History
- Name: HMM Algeciras
- Operator: HMM
- Builder: Daewoo Shipbuilding & Marine Engineering
- Yard number: 4318
- Launched: 23 April 2020
- Completed: 24 April 2020
- Identification: Call sign: 3EDF2; IMO number: 9863297; MMSI number: 351297000;

General characteristics
- Class & type: HMM Algeciras-class container ship
- Type: Container ship
- Tonnage: 228,283 GT; 232,606 DWT;
- Length: 399.9 m (1,312 ft 0 in)
- Beam: 61 m (200 ft 2 in)
- Draft: 16.525 m (54 ft 2.6 in)
- Propulsion: MAN Diesel & Turbo 11G95ME-C
- Capacity: 23,964 TEU

= HMM Algeciras =

South Korean container ship

HMM Algeciras is one of the world's largest container ships. Built by Daewoo Shipbuilding & Marine Engineering in South Korea. It is 61 m wide and 399.9 m long. The ship has a capacity of 23,964 TEU. HMM Algeciras is registered in South Korea and operated by HMM Co Ltd.

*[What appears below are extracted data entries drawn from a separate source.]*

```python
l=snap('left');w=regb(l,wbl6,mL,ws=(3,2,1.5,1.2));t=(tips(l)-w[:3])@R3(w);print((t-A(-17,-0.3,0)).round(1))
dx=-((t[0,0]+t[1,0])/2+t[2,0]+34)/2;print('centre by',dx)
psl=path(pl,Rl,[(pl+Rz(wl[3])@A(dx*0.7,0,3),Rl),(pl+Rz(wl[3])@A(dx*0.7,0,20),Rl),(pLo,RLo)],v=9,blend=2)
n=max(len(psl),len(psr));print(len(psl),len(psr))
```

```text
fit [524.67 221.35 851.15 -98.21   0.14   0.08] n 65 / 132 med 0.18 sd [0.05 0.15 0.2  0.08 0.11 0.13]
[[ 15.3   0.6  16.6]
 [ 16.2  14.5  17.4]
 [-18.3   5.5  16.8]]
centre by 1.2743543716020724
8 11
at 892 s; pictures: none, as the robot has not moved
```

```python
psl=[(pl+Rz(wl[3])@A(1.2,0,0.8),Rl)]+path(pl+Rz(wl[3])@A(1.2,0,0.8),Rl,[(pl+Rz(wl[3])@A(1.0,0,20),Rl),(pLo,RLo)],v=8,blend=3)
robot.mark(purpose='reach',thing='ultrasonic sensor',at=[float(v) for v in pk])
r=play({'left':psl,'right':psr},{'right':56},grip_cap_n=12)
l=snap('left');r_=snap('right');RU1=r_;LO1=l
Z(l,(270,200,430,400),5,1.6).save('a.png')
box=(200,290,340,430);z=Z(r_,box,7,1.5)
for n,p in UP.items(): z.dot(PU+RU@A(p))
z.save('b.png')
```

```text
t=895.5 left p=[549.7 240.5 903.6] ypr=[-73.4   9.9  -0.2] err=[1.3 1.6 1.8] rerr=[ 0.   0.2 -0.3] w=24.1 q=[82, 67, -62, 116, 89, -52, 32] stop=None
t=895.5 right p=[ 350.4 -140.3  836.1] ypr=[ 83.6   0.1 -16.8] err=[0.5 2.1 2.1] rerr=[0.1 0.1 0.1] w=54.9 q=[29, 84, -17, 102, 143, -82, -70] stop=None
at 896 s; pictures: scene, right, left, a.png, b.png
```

The "HMM Algeciras" is, along her 6 sisters and 5 "step-sisters" ("HMM Oslo"-class), deployed on the FE4 service of THE ALLIANCE between Asia and Europe, having the largest capacity deployed. Port rotation Qingdao-Pusan-Ningbo-Shanghai-Yantian-Suez Canal-Algeciras-Rotterdam-Hamburg-Antwerp-Tangiers Med-Suez Canal-Singapore-Qingdao.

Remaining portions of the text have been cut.